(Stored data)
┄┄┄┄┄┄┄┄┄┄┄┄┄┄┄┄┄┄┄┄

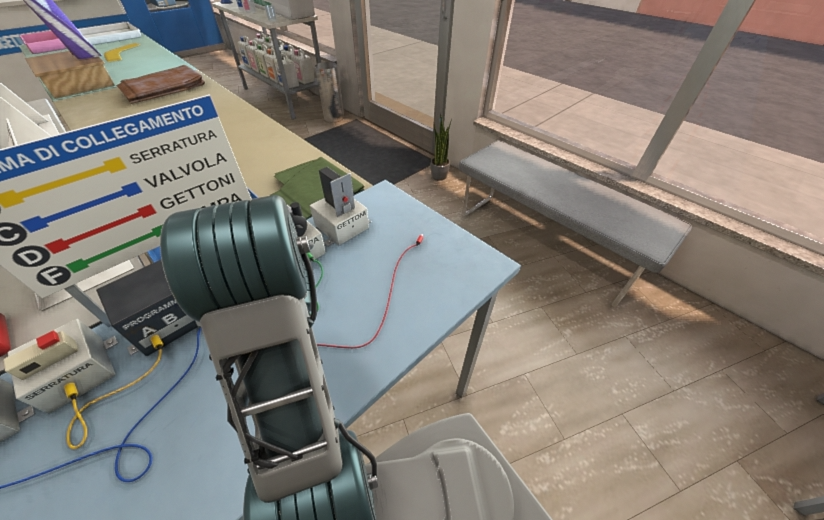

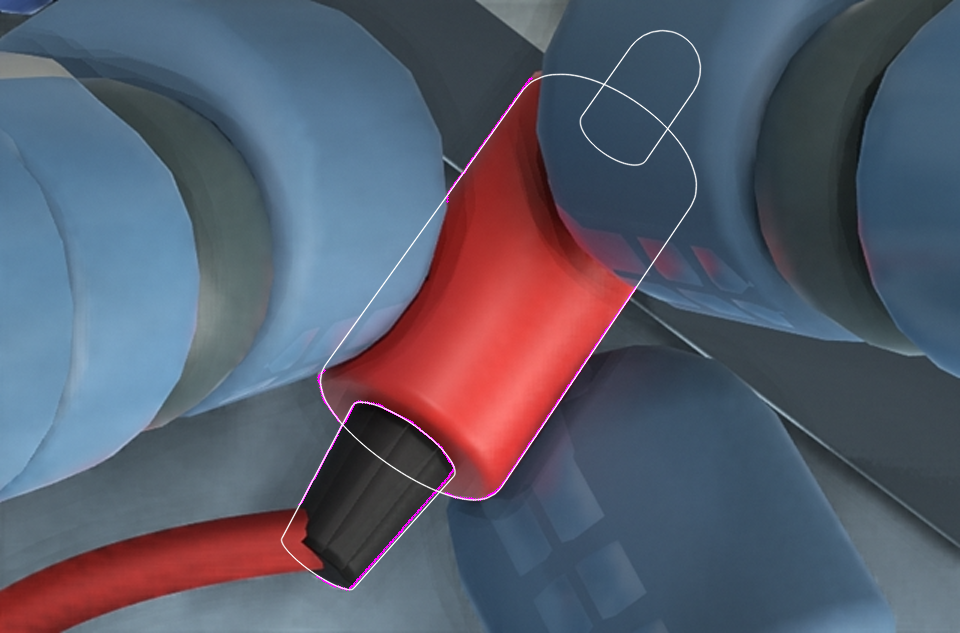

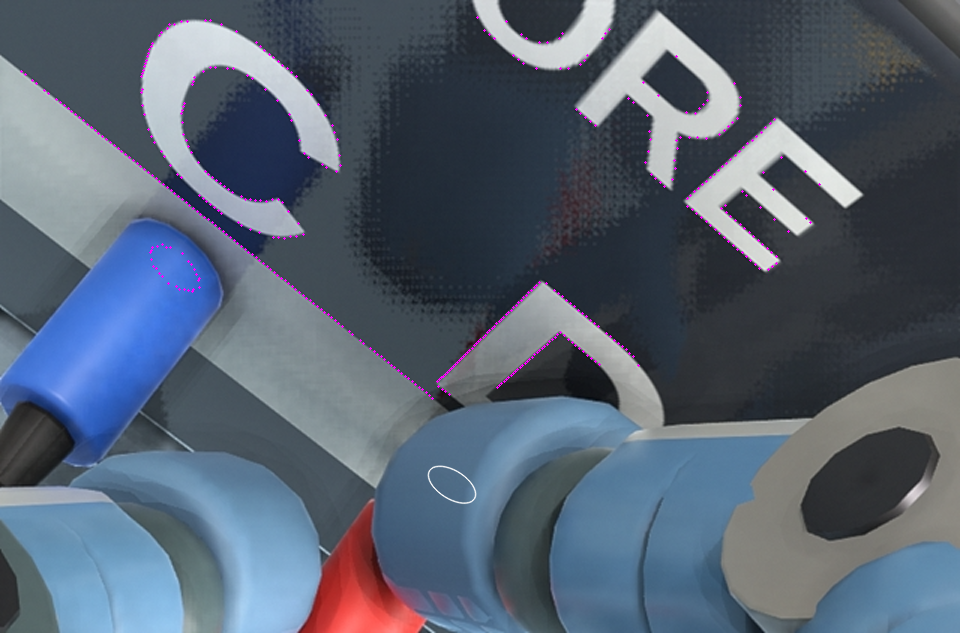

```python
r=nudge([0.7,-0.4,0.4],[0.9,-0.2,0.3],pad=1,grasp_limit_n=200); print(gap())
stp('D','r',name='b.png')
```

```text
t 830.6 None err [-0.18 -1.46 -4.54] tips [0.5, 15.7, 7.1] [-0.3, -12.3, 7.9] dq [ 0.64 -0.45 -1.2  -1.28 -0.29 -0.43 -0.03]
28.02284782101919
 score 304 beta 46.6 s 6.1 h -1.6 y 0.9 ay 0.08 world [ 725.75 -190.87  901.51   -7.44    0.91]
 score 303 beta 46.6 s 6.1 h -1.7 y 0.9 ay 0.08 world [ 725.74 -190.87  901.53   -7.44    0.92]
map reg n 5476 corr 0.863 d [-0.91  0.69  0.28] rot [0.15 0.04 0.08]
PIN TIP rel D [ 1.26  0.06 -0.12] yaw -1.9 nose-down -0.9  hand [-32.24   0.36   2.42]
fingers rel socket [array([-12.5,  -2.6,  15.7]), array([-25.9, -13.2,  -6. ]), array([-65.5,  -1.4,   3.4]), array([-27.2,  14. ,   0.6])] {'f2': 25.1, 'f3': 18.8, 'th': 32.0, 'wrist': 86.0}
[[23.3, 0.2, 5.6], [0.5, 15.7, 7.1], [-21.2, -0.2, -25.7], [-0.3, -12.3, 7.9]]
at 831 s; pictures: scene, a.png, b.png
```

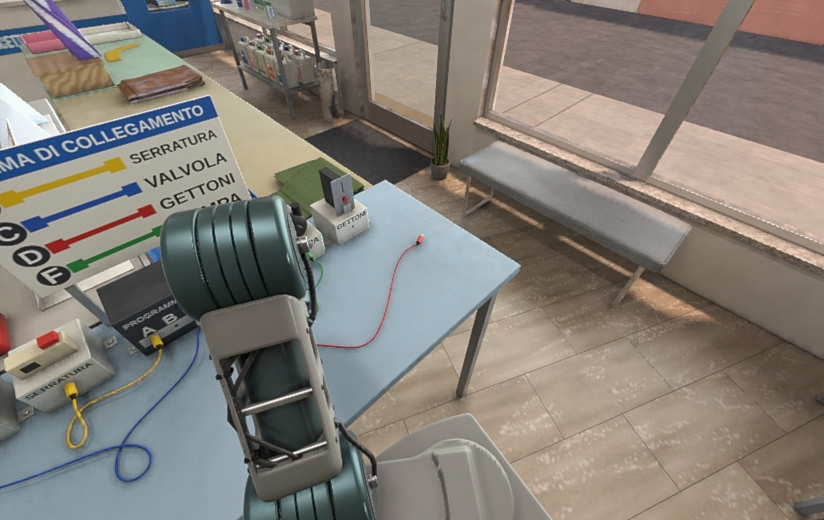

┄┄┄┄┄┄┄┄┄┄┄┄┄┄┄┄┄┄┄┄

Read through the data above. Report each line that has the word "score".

 score 304 beta 46.6 s 6.1 h -1.6 y 0.9 ay 0.08 world [ 725.75 -190.87  901.51   -7.44    0.91]
 score 303 beta 46.6 s 6.1 h -1.7 y 0.9 ay 0.08 world [ 725.74 -190.87  901.53   -7.44    0.92]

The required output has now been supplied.